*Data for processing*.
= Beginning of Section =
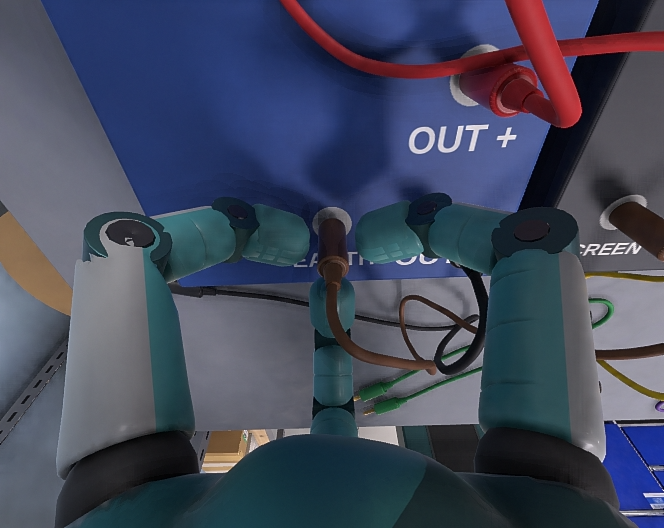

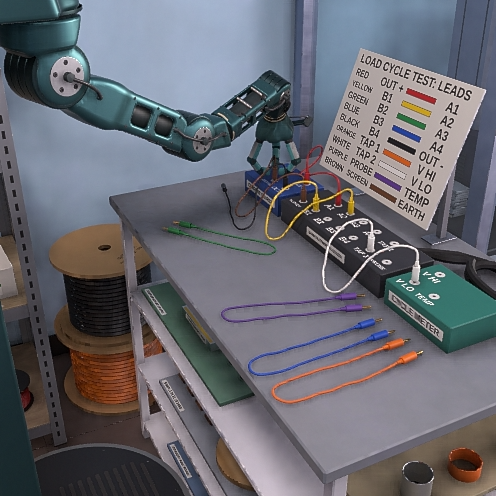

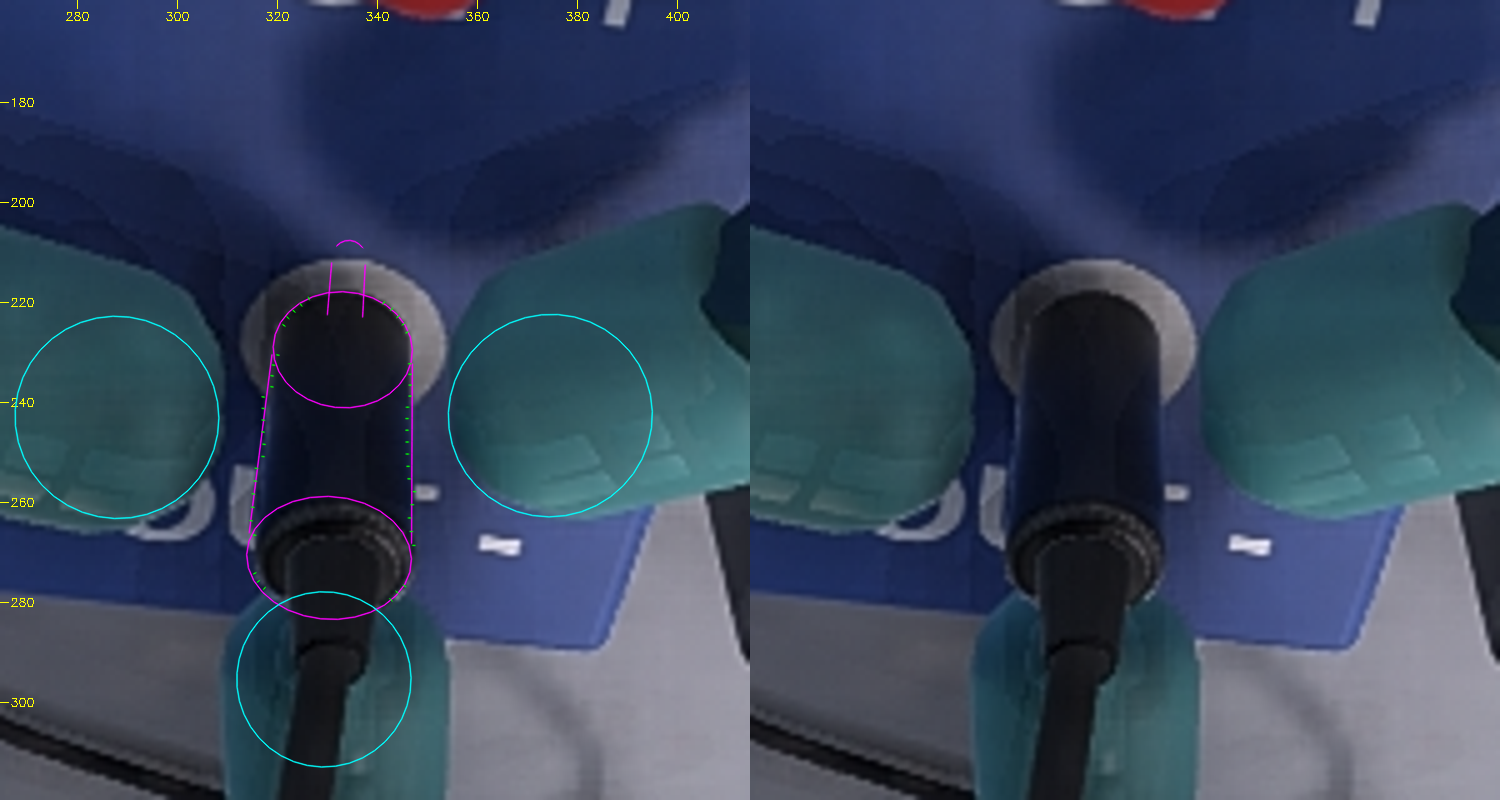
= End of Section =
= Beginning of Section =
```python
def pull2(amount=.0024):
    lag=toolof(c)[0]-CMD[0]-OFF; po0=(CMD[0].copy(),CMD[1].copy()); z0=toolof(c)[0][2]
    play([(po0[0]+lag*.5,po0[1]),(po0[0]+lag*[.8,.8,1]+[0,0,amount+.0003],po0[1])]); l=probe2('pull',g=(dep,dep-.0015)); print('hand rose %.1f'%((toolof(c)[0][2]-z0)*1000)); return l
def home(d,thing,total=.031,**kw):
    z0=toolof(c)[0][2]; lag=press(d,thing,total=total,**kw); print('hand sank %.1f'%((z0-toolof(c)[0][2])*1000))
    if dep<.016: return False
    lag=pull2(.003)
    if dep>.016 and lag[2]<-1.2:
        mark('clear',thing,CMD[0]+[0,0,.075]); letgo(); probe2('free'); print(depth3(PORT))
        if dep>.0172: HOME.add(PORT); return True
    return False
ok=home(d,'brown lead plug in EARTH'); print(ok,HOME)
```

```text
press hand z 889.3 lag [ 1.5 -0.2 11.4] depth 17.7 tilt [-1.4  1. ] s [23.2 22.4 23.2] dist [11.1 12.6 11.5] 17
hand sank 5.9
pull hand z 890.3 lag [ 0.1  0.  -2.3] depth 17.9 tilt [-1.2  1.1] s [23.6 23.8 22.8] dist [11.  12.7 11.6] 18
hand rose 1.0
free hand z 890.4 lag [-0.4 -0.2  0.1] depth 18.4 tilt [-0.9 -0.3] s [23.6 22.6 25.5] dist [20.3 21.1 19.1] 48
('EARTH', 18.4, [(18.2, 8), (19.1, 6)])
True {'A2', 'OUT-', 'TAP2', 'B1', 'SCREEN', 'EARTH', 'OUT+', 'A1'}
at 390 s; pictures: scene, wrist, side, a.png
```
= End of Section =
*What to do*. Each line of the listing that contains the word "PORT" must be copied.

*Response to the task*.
        mark('clear',thing,CMD[0]+[0,0,.075]); letgo(); probe2('free'); print(depth3(PORT))
        if dep>.0172: HOME.add(PORT); return True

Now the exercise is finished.